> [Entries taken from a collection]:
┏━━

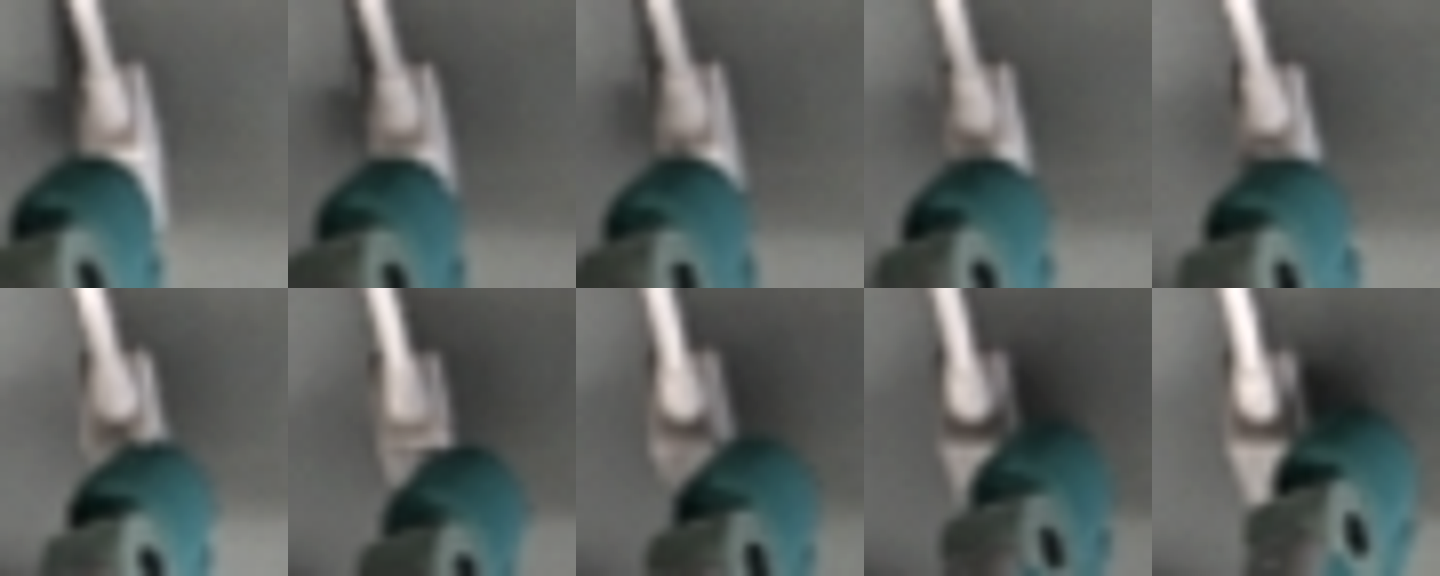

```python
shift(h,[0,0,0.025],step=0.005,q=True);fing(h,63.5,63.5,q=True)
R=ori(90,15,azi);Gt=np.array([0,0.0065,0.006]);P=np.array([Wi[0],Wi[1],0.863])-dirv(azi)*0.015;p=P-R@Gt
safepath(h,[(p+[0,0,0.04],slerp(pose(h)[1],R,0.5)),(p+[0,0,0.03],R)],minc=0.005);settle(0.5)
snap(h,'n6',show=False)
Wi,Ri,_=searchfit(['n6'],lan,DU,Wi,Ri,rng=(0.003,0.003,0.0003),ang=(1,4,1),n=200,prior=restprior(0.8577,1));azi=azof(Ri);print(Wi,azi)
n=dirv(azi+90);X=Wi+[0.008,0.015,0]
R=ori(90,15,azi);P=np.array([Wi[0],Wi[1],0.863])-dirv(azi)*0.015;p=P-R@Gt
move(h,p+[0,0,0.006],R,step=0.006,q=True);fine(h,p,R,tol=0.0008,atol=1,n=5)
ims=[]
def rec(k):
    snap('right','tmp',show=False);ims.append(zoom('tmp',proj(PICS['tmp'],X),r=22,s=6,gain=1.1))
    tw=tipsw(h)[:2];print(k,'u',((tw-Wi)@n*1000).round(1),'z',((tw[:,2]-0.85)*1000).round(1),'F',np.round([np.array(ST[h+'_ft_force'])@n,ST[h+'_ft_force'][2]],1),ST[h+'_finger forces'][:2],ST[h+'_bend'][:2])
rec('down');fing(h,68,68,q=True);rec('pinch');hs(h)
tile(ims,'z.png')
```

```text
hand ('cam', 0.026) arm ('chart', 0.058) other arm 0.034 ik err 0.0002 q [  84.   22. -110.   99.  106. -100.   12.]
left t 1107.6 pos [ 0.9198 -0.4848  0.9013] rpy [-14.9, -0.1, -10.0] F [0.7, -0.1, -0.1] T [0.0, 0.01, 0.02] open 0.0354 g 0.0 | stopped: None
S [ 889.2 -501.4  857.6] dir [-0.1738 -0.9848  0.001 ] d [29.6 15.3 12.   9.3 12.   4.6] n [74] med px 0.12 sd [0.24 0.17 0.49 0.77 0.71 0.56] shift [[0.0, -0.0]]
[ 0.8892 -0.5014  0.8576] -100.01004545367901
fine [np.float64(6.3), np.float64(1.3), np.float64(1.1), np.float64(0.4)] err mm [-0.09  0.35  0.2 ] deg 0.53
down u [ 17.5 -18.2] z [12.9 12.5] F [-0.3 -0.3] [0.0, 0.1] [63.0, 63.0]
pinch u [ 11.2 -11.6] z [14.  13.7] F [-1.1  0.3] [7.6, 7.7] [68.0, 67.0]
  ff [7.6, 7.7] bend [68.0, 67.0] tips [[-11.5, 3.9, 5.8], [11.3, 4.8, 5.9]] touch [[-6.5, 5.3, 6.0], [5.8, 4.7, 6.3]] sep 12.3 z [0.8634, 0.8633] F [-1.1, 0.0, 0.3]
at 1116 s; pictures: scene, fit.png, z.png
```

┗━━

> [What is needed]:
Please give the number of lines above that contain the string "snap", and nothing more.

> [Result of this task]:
2